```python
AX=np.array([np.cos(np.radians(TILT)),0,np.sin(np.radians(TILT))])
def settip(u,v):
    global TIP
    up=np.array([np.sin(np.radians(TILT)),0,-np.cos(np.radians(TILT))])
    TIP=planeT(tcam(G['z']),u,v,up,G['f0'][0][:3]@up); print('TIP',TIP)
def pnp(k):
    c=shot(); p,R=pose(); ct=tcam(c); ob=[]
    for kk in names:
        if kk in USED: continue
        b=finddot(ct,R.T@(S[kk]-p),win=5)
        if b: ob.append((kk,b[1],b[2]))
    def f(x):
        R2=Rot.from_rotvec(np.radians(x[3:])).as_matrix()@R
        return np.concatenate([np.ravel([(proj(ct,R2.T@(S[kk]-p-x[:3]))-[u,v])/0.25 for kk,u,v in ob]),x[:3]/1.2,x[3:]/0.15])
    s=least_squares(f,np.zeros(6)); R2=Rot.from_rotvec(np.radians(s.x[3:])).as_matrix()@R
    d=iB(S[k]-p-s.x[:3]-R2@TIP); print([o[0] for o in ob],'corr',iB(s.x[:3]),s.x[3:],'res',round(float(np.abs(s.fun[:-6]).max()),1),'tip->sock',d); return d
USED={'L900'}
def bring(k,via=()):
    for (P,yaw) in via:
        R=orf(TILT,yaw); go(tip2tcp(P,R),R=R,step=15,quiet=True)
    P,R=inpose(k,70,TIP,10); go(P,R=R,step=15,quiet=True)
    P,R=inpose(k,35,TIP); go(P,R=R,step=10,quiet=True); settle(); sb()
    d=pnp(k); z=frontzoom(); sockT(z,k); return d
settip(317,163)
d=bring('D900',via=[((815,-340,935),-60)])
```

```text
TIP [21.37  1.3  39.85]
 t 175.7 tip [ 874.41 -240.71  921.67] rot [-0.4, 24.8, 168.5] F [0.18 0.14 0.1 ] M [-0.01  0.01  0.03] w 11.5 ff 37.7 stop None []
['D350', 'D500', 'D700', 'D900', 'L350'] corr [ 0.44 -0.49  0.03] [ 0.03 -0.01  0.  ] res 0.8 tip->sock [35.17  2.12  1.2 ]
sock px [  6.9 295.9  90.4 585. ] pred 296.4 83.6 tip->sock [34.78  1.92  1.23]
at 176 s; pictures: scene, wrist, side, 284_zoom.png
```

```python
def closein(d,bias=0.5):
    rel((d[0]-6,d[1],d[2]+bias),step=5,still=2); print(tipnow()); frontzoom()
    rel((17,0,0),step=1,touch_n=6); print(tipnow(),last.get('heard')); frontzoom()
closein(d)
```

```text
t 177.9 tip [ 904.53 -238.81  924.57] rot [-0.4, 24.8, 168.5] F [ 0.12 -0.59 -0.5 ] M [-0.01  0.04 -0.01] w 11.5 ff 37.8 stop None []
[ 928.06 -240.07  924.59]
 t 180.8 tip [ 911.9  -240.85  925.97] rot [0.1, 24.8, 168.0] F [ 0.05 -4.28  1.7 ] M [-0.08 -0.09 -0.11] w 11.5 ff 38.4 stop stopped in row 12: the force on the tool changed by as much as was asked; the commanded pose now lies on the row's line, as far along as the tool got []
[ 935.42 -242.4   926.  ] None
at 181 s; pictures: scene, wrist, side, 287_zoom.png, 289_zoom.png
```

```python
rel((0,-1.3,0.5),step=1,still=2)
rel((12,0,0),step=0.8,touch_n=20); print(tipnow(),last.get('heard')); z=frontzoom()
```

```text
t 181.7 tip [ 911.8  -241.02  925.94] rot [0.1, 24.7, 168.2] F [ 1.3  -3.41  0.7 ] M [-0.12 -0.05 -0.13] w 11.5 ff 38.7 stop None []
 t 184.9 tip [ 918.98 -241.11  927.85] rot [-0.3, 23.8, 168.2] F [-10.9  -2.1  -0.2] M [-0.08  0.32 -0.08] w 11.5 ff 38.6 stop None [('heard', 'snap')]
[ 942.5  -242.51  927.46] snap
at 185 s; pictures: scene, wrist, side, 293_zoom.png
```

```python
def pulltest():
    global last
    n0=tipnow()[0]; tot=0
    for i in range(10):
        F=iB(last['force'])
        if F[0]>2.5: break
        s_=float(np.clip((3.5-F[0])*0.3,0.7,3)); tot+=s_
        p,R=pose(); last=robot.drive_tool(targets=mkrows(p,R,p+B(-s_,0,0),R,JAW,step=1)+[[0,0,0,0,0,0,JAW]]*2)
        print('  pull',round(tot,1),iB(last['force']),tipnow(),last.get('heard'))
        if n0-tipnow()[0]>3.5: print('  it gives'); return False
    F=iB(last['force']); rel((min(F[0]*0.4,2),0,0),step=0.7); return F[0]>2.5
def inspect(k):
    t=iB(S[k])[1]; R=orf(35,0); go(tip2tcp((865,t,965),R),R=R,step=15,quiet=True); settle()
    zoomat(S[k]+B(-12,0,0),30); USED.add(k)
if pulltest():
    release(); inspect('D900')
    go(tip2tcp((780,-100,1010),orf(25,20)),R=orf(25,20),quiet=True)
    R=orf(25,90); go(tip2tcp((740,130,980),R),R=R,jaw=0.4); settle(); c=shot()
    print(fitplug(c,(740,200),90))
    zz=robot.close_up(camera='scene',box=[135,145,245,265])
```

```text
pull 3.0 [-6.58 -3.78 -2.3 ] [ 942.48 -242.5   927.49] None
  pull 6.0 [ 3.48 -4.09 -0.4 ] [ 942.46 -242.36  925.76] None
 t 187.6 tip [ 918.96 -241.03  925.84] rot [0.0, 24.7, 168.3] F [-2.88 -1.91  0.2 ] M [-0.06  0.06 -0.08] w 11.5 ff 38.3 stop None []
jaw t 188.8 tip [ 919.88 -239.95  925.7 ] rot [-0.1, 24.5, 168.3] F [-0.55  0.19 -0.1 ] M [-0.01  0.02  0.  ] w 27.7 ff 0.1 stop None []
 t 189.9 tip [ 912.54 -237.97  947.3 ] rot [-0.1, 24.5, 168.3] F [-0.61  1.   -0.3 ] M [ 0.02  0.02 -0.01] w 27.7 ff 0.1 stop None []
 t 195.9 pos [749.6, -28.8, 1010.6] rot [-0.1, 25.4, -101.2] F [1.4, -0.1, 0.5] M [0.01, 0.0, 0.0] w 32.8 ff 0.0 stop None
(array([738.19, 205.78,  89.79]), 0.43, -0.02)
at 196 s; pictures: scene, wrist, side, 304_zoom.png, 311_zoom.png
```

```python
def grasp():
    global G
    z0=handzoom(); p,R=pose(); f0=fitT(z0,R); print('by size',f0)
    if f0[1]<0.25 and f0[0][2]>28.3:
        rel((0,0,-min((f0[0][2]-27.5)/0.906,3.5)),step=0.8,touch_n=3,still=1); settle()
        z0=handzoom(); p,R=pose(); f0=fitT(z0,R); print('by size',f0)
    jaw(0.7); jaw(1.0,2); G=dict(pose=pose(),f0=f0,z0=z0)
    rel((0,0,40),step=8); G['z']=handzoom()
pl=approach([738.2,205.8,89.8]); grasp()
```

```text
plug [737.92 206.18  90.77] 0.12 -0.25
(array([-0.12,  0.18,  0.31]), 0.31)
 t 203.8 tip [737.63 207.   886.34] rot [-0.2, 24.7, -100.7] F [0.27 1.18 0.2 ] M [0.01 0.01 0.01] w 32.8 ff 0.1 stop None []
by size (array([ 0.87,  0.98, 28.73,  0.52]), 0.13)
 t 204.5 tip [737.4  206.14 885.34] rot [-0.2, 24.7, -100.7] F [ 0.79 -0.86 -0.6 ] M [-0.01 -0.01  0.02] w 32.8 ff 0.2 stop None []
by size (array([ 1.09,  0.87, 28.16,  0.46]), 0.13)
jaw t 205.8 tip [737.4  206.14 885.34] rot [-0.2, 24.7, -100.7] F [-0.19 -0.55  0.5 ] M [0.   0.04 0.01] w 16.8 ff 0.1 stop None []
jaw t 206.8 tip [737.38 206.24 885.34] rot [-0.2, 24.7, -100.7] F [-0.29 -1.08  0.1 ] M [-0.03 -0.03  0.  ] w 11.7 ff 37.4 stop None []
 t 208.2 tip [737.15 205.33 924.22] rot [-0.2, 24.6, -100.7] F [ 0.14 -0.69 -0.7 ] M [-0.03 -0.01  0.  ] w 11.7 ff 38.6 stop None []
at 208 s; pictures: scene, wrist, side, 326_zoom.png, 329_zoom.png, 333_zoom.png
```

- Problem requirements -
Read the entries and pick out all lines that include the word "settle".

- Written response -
    P,R=inpose(k,35,TIP); go(P,R=R,step=10,quiet=True); settle(); sb()
    t=iB(S[k])[1]; R=orf(35,0); go(tip2tcp((865,t,965),R),R=R,step=15,quiet=True); settle()
    R=orf(25,90); go(tip2tcp((740,130,980),R),R=R,jaw=0.4); settle(); c=shot()
        rel((0,0,-min((f0[0][2]-27.5)/0.906,3.5)),step=0.8,touch_n=3,still=1); settle()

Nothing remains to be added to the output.